D. Qual e l’approccio migliore per dedicarsi all’attività di “cacciatore di immobili”?
Giggi. Predisporsi all’ascolto, tutto qua, fine dei segreti.

D. In cosa ti agevola il “lavoro su committenza”? Che resistenze trovi dal mercato, e come le gestisci?
Giggi. Come sempre accade nella vita ci sono pro e contro, e spesso sono le due facce della stessa medaglia. Il nostro maggior vantaggio è che questo tipo di professionalità sul mercato immobiliare italiano praticamente non esiste, non c’e concorrenza. Flat Hunter VERI ce ne sono molti pochi e contemporaneamente ci sono diverse categorie di clienti che, per più di un motivo, hanno un disperato bisogno di questo tipo di servizio.
La difficoltà maggiore che incontriamo è quella culturale, si tratta di una novità, di un cambiamento radicale rispetto alla tradizione dell’intermediazione immobiliare e chiaramente questo crea pregiudizi e resistenze.

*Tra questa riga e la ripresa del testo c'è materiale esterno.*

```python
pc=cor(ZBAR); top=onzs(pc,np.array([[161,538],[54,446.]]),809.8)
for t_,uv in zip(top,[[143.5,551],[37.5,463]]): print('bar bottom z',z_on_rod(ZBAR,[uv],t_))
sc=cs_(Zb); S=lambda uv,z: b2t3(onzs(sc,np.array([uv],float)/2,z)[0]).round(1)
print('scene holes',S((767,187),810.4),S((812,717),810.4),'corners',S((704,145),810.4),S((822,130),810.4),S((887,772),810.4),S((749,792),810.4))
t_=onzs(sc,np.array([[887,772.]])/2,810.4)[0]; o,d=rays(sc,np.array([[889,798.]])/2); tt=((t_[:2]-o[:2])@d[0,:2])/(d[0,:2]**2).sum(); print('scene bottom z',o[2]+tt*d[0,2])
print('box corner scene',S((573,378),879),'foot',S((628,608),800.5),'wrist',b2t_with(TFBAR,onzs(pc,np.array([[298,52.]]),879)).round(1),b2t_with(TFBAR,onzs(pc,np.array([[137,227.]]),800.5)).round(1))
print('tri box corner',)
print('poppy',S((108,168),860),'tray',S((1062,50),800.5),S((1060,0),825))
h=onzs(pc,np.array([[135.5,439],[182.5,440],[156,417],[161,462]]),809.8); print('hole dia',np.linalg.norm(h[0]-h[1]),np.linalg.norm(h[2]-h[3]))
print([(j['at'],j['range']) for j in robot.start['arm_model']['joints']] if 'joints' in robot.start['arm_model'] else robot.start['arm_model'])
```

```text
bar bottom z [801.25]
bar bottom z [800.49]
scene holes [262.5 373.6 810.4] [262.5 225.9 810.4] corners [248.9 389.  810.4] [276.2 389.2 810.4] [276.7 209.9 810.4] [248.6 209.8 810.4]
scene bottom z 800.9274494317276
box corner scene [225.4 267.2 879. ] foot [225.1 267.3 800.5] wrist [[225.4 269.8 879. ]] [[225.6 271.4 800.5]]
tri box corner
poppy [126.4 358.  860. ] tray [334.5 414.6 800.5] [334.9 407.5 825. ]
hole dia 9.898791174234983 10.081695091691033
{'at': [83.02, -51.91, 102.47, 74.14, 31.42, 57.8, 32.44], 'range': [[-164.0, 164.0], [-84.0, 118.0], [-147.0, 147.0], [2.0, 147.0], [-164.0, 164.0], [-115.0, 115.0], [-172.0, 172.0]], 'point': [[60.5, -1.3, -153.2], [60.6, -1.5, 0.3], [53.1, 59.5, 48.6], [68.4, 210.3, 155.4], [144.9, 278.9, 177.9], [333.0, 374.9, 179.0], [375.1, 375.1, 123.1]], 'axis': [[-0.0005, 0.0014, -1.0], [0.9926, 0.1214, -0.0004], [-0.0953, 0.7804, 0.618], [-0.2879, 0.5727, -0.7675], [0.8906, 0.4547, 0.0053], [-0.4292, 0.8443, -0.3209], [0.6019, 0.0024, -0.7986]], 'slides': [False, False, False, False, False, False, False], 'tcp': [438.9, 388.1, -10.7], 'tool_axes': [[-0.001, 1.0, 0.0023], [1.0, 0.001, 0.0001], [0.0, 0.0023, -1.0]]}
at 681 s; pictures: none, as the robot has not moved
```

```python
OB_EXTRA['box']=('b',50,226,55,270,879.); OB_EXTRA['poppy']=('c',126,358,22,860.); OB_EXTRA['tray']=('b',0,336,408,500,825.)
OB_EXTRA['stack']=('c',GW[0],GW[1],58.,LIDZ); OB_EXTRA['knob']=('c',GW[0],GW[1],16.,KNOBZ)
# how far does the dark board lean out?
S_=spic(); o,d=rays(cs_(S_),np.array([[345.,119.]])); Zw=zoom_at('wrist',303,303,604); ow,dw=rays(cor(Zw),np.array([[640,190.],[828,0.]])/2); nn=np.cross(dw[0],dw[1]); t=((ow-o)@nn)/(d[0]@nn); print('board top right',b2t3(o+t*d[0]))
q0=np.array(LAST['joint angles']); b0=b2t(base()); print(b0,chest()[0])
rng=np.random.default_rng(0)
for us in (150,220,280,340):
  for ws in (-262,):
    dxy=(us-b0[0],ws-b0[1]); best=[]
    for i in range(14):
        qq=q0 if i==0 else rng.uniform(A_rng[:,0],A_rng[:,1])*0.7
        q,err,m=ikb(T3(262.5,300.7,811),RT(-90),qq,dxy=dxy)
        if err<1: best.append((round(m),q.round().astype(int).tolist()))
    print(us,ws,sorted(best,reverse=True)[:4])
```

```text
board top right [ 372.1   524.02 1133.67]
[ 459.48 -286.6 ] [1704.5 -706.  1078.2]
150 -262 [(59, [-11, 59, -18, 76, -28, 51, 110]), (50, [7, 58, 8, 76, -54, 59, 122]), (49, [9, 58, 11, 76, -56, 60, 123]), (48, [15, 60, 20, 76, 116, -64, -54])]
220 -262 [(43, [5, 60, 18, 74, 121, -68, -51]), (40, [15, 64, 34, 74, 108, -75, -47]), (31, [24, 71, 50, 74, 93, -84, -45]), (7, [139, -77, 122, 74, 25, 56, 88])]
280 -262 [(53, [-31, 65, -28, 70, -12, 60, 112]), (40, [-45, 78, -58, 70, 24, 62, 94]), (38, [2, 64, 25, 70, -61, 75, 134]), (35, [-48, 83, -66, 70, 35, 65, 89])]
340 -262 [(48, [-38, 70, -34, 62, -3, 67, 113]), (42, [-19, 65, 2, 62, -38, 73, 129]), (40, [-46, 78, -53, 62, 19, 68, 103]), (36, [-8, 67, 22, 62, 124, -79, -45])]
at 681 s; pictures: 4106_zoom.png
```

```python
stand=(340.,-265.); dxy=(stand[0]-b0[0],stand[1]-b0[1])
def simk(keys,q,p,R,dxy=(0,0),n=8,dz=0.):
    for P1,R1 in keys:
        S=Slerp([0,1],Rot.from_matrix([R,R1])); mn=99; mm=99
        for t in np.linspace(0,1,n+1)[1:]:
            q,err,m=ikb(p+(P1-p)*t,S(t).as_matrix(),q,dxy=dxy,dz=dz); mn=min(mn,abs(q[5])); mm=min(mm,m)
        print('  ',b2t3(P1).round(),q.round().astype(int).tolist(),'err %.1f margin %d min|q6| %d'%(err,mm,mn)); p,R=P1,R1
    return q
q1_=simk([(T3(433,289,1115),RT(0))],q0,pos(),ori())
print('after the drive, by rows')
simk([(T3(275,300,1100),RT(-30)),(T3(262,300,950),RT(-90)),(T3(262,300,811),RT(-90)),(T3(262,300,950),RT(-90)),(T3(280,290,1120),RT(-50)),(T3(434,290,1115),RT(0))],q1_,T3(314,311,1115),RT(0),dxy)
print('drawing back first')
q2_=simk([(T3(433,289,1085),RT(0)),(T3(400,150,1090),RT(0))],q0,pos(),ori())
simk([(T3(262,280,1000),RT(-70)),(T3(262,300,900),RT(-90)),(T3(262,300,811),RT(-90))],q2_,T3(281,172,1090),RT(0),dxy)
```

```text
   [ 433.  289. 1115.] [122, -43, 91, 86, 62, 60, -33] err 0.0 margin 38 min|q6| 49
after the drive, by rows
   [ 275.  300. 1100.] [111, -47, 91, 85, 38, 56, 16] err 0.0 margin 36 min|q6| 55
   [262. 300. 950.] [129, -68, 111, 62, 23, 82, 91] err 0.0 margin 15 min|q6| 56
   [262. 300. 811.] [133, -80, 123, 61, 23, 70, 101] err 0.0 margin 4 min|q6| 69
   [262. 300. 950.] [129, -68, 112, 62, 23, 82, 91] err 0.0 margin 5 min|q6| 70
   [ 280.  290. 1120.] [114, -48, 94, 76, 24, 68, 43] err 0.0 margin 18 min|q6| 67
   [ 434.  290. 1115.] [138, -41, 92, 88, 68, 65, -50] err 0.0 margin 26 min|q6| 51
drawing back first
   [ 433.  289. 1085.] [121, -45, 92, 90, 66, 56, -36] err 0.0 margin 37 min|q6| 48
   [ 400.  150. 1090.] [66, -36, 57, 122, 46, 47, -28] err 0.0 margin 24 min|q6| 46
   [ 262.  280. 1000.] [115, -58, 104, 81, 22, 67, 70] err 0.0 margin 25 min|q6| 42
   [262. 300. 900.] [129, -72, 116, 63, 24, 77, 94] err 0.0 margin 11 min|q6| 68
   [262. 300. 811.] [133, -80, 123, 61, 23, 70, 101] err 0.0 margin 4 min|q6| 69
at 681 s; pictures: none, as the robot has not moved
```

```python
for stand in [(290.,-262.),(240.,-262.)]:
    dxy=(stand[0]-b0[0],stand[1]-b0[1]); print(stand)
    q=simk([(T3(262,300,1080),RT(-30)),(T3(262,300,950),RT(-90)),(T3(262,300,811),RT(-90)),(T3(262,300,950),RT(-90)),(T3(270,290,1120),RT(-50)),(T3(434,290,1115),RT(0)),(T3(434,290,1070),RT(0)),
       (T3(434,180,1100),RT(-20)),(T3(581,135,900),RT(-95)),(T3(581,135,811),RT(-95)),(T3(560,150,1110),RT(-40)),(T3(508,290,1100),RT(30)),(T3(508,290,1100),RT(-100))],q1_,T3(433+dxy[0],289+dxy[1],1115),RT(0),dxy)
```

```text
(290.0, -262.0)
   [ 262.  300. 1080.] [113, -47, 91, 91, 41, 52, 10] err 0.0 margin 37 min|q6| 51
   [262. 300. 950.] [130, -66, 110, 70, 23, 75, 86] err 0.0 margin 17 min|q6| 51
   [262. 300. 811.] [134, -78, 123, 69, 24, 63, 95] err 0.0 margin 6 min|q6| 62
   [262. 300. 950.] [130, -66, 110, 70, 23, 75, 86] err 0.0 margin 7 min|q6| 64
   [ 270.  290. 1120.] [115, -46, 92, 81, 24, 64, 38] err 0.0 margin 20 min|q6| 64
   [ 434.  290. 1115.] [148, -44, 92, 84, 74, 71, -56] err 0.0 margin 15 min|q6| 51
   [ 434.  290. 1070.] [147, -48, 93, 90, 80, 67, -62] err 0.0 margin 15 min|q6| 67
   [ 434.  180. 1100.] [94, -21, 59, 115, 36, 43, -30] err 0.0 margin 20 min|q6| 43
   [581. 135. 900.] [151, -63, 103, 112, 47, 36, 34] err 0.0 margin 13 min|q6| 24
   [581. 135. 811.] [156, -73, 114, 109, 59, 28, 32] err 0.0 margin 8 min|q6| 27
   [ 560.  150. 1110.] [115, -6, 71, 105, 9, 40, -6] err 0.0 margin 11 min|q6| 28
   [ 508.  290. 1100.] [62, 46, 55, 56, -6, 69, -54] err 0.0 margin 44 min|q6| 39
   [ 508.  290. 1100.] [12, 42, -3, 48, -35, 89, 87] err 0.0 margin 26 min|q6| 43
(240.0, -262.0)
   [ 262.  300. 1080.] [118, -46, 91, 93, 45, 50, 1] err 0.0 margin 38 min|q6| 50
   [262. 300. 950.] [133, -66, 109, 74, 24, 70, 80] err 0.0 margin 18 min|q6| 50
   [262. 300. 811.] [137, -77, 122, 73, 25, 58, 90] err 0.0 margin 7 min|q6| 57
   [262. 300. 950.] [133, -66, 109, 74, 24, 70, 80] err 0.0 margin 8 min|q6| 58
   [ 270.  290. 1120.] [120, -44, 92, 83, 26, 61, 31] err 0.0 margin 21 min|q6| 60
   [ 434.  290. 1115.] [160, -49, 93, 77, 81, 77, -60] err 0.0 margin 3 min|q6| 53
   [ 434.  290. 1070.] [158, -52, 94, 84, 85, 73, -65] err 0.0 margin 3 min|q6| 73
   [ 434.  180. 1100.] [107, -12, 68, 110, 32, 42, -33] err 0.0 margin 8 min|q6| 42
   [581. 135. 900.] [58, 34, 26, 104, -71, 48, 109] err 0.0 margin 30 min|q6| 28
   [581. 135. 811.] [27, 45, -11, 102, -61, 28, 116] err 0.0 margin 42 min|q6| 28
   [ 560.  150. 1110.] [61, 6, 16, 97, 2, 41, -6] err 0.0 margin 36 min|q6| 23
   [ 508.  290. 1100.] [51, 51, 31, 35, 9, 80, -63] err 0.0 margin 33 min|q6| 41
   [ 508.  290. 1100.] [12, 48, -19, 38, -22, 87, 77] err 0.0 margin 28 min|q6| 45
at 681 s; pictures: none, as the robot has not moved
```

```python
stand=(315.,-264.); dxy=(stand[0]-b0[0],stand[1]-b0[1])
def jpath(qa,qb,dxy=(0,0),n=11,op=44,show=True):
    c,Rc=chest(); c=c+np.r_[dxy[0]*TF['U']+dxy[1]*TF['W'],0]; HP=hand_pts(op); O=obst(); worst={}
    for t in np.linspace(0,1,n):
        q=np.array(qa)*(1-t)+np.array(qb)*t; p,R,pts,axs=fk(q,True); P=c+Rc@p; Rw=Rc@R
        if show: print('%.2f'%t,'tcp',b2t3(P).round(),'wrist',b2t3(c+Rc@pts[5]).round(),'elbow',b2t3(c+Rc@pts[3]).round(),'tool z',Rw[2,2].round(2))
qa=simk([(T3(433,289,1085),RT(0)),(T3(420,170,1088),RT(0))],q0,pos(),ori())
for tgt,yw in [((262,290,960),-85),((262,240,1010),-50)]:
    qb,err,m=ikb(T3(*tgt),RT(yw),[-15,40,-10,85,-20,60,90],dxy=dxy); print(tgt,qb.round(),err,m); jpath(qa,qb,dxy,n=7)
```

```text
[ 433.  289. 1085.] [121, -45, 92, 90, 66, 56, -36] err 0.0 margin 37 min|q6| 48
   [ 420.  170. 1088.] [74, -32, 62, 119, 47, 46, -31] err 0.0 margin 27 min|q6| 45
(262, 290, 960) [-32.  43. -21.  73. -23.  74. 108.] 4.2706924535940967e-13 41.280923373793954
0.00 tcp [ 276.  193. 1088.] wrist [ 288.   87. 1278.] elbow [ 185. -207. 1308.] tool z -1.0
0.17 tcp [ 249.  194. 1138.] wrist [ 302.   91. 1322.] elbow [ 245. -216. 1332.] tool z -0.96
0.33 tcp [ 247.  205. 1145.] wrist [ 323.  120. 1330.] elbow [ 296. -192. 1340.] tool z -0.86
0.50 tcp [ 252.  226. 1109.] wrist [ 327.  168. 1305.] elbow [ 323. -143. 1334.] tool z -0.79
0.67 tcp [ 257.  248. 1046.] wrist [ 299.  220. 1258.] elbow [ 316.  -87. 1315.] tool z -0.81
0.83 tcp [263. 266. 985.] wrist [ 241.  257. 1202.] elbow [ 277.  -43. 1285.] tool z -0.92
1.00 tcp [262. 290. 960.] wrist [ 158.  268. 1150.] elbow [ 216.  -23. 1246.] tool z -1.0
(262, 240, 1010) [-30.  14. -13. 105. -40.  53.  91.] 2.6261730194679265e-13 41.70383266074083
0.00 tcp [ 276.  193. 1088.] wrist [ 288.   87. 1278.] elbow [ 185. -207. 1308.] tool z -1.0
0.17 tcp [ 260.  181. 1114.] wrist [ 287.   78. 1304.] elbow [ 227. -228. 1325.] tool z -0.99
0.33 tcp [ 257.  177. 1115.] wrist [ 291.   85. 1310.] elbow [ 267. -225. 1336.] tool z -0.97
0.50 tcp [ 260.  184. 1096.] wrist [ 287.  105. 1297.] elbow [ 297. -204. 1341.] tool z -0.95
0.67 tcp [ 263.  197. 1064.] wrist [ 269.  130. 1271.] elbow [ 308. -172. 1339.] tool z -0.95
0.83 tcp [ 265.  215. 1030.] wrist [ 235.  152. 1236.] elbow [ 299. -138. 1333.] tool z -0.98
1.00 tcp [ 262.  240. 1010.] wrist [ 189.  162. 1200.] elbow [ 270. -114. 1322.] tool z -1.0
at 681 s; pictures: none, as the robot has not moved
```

D. La richiesta più strana che hai ricevuto fino ad oggi qual è stata?
Giggi. Ho l’imbarazzo della scelta, forse quando mi hanno chiesto di trovare una casa dove fosse possibile avere in tutte le stanza due vie d’accesso e quindi di fuga. Può sembrare privo di senso ma in realtà si crea una circolarità che permette a chi vive nella casa di incontrarsi, sfuggirsi, nascondersi e ritrovarsi, la casa ne guadagna in allegria.

D. Sta per partire il tuo progetto di divulgazione del flat hunting tra gli agenti immobiliari, pensi di trovare ampio riscontro?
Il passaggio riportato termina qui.